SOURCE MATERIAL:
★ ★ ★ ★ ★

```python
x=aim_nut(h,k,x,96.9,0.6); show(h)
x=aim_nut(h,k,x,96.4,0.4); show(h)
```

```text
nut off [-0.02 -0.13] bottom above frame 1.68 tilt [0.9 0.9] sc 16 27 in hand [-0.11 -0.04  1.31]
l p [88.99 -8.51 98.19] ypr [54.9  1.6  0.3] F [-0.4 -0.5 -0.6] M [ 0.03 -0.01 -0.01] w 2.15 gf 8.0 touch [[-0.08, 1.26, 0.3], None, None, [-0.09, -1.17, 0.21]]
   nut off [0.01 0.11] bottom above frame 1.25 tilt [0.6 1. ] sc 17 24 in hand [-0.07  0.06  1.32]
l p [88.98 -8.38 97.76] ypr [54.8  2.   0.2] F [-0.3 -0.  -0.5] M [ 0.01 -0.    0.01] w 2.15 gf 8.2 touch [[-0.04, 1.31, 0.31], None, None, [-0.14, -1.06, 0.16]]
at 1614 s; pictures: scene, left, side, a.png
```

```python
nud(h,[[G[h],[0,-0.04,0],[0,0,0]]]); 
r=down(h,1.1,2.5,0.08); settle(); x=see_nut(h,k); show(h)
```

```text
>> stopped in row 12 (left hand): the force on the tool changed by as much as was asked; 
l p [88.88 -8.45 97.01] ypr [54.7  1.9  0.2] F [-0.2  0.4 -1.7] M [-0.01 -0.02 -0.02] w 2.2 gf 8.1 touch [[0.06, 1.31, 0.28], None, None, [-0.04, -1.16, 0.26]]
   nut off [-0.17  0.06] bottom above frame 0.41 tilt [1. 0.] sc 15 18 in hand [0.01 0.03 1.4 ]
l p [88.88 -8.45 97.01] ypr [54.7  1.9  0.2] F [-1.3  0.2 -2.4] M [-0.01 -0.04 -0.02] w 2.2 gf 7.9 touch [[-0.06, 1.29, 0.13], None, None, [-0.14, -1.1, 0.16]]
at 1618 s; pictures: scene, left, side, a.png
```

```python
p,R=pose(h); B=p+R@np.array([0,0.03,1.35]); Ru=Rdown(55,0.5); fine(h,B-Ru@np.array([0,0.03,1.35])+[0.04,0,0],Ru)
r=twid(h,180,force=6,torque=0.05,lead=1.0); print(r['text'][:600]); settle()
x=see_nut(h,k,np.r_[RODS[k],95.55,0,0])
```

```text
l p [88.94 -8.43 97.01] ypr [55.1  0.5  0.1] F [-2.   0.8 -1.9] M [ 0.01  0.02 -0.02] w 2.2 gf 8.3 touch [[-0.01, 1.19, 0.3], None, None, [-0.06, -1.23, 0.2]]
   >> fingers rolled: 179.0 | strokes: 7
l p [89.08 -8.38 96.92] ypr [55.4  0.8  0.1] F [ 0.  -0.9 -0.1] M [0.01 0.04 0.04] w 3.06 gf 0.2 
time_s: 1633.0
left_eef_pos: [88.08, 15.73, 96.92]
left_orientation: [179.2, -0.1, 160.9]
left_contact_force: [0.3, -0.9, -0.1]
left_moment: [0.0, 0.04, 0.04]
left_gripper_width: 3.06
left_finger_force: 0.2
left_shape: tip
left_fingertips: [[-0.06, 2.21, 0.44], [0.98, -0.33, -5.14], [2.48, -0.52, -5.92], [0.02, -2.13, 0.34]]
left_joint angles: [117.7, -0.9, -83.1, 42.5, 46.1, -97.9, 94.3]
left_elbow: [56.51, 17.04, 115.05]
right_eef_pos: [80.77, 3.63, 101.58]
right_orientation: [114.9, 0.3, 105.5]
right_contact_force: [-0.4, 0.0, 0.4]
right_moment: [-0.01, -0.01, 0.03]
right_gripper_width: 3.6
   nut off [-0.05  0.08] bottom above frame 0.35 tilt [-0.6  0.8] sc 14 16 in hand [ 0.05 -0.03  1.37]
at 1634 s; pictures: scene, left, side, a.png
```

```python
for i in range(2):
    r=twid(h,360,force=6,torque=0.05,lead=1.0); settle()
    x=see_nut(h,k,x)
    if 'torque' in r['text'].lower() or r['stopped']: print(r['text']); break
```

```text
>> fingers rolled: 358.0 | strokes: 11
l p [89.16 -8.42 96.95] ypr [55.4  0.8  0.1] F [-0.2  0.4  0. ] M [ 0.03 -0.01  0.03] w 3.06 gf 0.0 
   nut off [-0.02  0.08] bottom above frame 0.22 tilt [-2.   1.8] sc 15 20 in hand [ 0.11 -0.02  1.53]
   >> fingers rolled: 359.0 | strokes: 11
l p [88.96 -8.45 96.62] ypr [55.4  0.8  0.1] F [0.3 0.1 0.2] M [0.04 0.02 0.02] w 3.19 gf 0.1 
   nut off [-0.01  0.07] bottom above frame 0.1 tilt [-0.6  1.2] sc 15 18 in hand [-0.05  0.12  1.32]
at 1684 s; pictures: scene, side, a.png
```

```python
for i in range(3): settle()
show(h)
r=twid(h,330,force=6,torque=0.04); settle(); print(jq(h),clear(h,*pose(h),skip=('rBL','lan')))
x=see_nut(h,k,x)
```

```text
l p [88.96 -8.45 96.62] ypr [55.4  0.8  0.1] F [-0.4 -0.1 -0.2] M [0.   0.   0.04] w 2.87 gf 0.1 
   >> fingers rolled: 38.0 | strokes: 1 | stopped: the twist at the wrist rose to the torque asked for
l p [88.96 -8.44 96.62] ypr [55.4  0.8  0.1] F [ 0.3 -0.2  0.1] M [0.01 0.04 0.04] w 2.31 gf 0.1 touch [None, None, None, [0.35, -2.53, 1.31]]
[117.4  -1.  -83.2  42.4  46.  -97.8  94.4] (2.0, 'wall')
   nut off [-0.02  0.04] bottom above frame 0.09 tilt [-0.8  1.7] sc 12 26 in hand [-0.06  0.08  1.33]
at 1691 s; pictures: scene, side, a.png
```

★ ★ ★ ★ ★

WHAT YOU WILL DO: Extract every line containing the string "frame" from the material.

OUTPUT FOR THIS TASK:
nut off [-0.02 -0.13] bottom above frame 1.68 tilt [0.9 0.9] sc 16 27 in hand [-0.11 -0.04  1.31]
   nut off [0.01 0.11] bottom above frame 1.25 tilt [0.6 1. ] sc 17 24 in hand [-0.07  0.06  1.32]
   nut off [-0.17  0.06] bottom above frame 0.41 tilt [1. 0.] sc 15 18 in hand [0.01 0.03 1.4 ]
   nut off [-0.05  0.08] bottom above frame 0.35 tilt [-0.6  0.8] sc 14 16 in hand [ 0.05 -0.03  1.37]
   nut off [-0.02  0.08] bottom above frame 0.22 tilt [-2.   1.8] sc 15 20 in hand [ 0.11 -0.02  1.53]
   nut off [-0.01  0.07] bottom above frame 0.1 tilt [-0.6  1.2] sc 15 18 in hand [-0.05  0.12  1.32]
   nut off [-0.02  0.04] bottom above frame 0.09 tilt [-0.8  1.7] sc 12 26 in hand [-0.06  0.08  1.33]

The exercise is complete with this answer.